Over the past 10 years, the common PC has developed into the ultimate multimedia machine. It is not only the first choice for audiovisual content production, but is superior to many standalone players for music- and video-playback quality. Its flexibility and openness for new formats and codecs makes the computer a future-ready and efficient media platform. Added to that are additional functions, such as its capabilities as a multi-gig media archives accessible from the PC or on a LAN. l Talked and written about for more than a decade, the convergence of a single box as a work tool, communications center and games console has arrived.

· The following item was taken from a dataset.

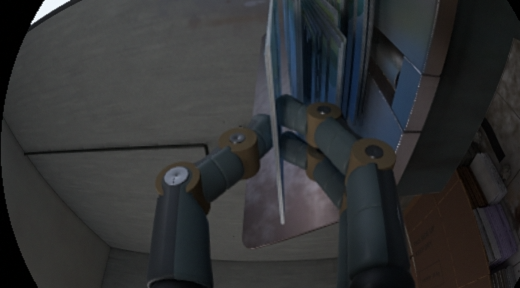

However, bumps have remained. PCs just haven't been ready for the living room - too loud, too clumsy to operate. Plus, ever-larger processors and power supplies with a veritably insatiable hunger for performance and the associated thermal loss tended to dampen the zeal to develop the ultimate armchair multimedia center.
Nonetheless, a new wave of device launches has begun to emerge at CeBIT 2003, the IFA 2003 and now the Consumer Electronics Show 2004, with more and more products now becoming available to add to the PC's all-in-one home entertainment box momentum. These devices serve to:
- Make media (music, film, photos or documents) available in every room of the house;
- Play back typical PC content on standard entertainment devices ;
- Making it easy to add new content recordings to existing archives.
Products like Pinnacle's Showcenter, Philips' Streamium SL300/400, Hauppauge's MVP and Microsoft Windows Media Center Edition-based PCs already feature some of these functionalities. But to what extent do they fulfill users' expectations and wishes? Which formats do they play? Which solutions are suitable for which people?